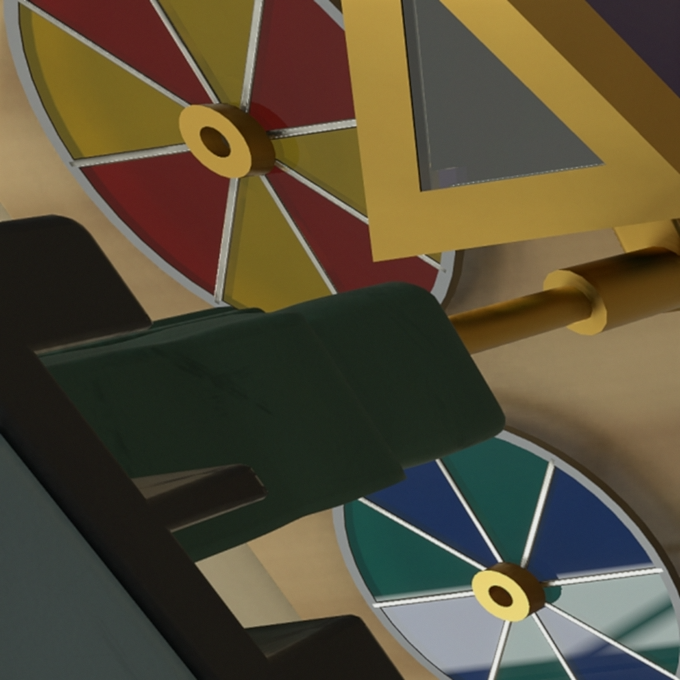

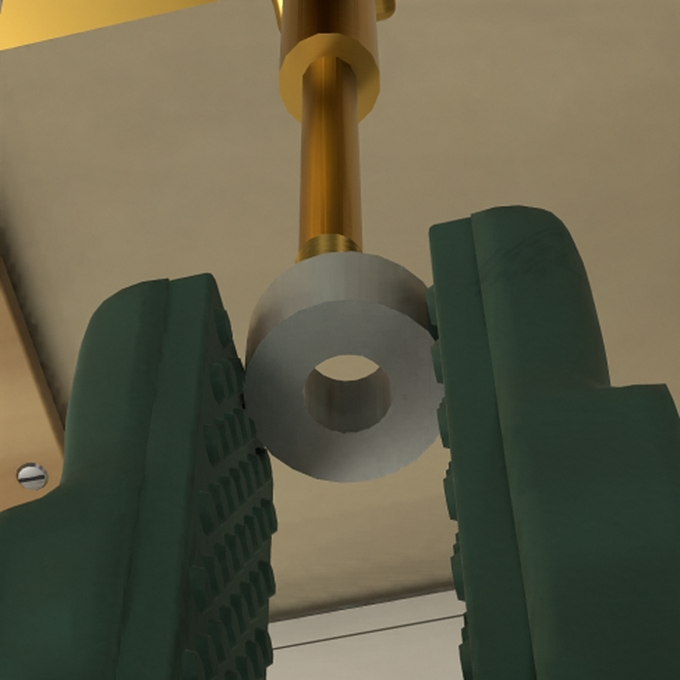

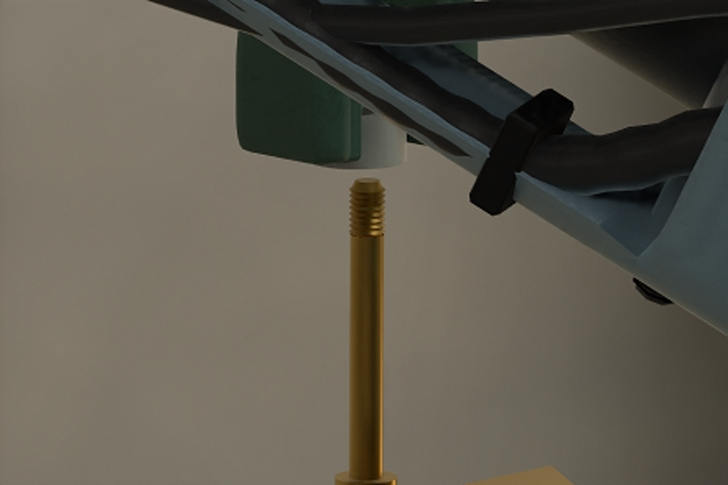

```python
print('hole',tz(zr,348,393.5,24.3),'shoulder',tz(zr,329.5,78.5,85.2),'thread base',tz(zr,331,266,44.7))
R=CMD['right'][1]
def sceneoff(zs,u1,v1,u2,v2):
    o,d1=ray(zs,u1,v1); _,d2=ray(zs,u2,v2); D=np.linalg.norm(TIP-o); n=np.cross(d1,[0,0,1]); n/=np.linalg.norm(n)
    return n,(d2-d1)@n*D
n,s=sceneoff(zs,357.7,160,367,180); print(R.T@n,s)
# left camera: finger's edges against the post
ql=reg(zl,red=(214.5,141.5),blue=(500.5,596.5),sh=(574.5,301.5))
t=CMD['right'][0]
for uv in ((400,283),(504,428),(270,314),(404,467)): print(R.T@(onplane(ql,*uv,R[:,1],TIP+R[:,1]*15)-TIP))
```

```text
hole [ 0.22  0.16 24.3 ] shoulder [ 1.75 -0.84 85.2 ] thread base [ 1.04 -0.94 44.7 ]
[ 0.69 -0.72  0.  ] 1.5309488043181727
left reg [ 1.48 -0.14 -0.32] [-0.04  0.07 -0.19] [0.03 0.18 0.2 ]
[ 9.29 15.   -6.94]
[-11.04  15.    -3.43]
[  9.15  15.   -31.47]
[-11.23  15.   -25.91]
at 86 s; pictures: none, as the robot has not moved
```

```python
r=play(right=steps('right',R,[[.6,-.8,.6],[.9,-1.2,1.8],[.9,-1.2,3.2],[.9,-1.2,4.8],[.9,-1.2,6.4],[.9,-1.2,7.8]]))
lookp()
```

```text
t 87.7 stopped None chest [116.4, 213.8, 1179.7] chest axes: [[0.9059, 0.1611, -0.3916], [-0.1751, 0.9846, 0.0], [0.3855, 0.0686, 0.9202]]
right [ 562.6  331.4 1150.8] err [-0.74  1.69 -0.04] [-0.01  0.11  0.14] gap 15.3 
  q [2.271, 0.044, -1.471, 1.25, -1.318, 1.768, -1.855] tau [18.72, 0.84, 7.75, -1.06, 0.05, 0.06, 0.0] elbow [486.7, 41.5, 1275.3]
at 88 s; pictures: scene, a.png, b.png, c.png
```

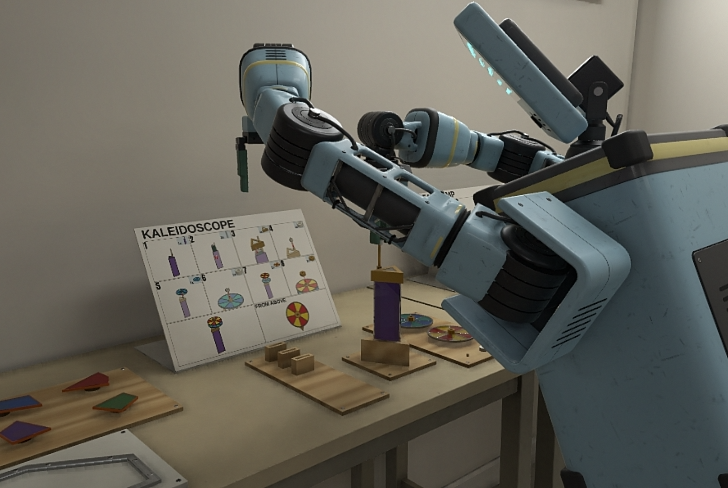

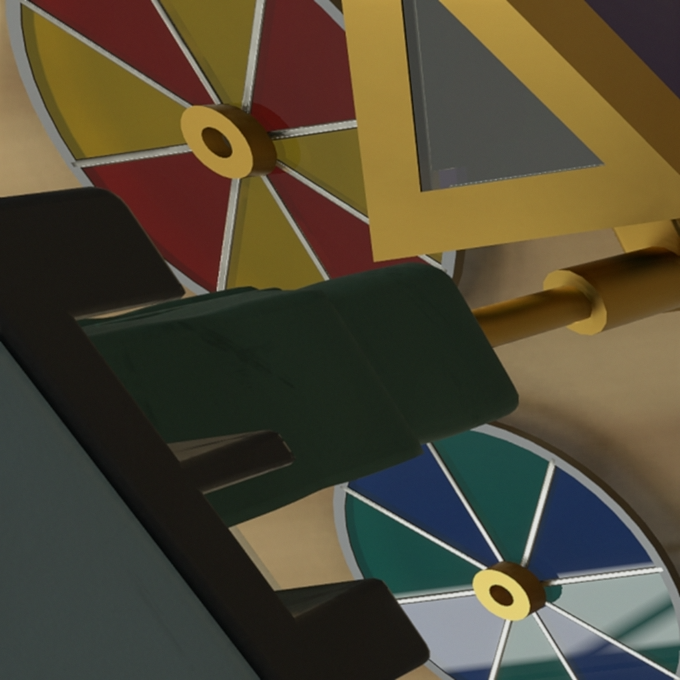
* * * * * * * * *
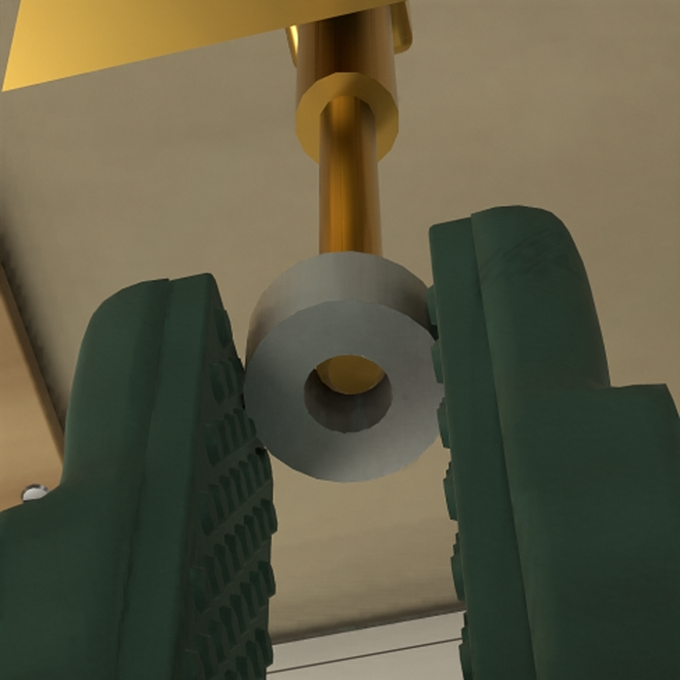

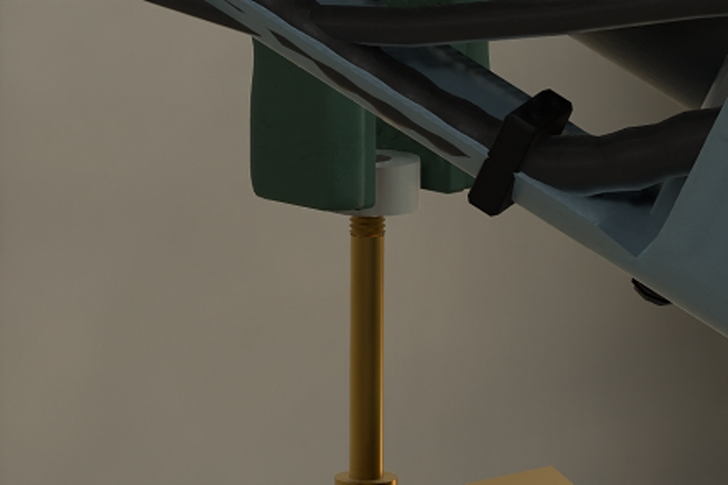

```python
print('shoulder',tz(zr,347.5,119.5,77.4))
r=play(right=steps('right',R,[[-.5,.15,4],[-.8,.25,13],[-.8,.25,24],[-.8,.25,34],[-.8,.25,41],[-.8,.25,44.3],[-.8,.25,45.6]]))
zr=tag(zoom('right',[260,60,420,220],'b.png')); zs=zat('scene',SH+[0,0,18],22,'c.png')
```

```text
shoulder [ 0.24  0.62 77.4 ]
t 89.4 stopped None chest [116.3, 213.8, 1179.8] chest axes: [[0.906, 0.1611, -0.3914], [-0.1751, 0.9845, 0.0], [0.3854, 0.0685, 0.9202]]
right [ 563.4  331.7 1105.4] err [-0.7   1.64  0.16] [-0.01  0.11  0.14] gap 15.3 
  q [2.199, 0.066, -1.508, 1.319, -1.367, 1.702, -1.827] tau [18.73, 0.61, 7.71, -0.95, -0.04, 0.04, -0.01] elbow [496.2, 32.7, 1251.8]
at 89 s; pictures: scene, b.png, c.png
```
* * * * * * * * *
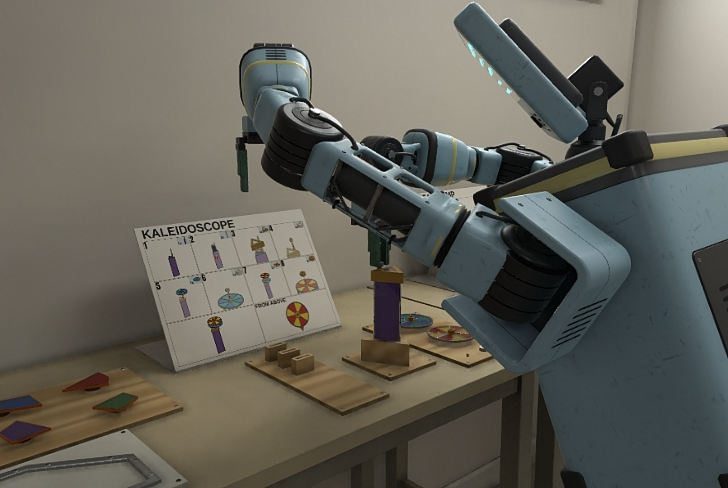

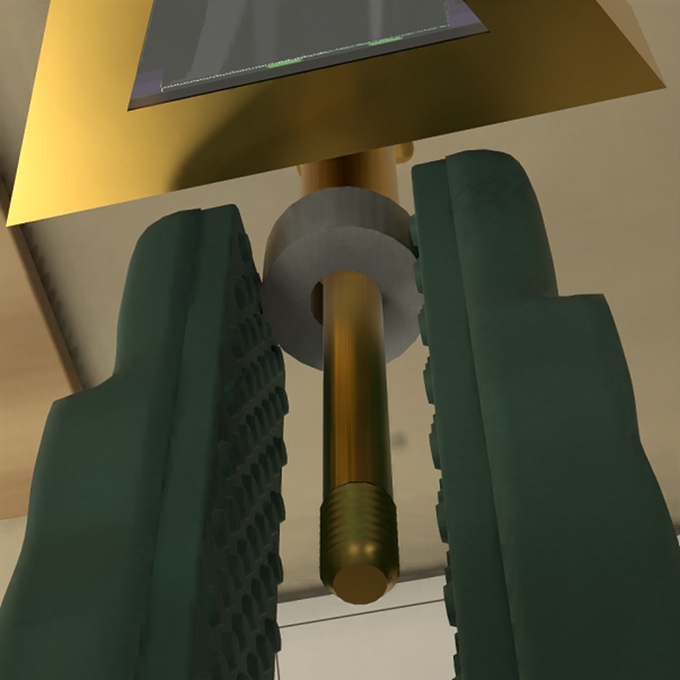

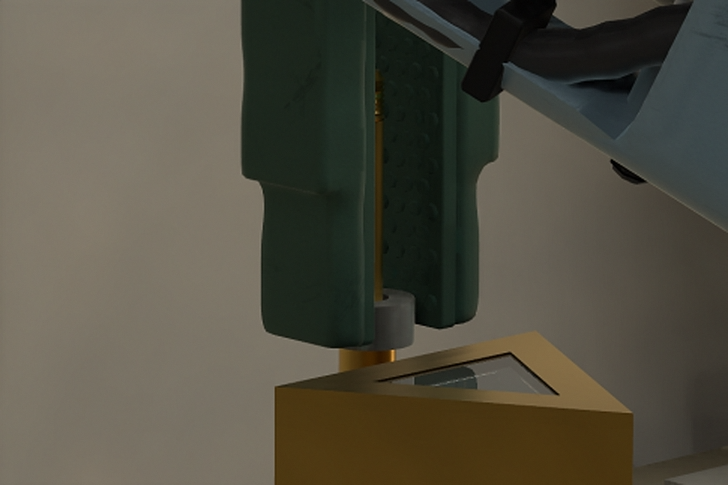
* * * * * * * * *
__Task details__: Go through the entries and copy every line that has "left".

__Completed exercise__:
# left camera: finger's edges against the post
left reg [ 1.48 -0.14 -0.32] [-0.04  0.07 -0.19] [0.03 0.18 0.2 ]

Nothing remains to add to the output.